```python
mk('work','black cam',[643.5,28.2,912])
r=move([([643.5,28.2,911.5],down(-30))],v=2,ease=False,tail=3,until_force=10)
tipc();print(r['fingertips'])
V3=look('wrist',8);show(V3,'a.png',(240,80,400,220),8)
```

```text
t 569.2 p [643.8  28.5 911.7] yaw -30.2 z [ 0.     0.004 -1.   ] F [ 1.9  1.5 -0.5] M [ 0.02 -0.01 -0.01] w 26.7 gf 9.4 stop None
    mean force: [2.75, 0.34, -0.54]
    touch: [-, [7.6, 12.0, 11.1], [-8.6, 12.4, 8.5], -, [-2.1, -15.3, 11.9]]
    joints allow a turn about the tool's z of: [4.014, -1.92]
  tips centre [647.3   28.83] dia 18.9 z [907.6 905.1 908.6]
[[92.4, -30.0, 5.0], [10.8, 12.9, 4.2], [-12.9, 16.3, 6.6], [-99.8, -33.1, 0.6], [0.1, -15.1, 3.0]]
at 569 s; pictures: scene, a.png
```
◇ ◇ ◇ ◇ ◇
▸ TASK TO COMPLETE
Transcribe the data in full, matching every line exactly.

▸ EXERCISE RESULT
```python
mk('work','black cam',[643.5,28.2,912])
r=move([([643.5,28.2,911.5],down(-30))],v=2,ease=False,tail=3,until_force=10)
tipc();print(r['fingertips'])
V3=look('wrist',8);show(V3,'a.png',(240,80,400,220),8)
```

```text
t 569.2 p [643.8  28.5 911.7] yaw -30.2 z [ 0.     0.004 -1.   ] F [ 1.9  1.5 -0.5] M [ 0.02 -0.01 -0.01] w 26.7 gf 9.4 stop None
    mean force: [2.75, 0.34, -0.54]
    touch: [-, [7.6, 12.0, 11.1], [-8.6, 12.4, 8.5], -, [-2.1, -15.3, 11.9]]
    joints allow a turn about the tool's z of: [4.014, -1.92]
  tips centre [647.3   28.83] dia 18.9 z [907.6 905.1 908.6]
[[92.4, -30.0, 5.0], [10.8, 12.9, 4.2], [-12.9, 16.3, 6.6], [-99.8, -33.1, 0.6], [0.1, -15.1, 3.0]]
at 569 s; pictures: scene, a.png
```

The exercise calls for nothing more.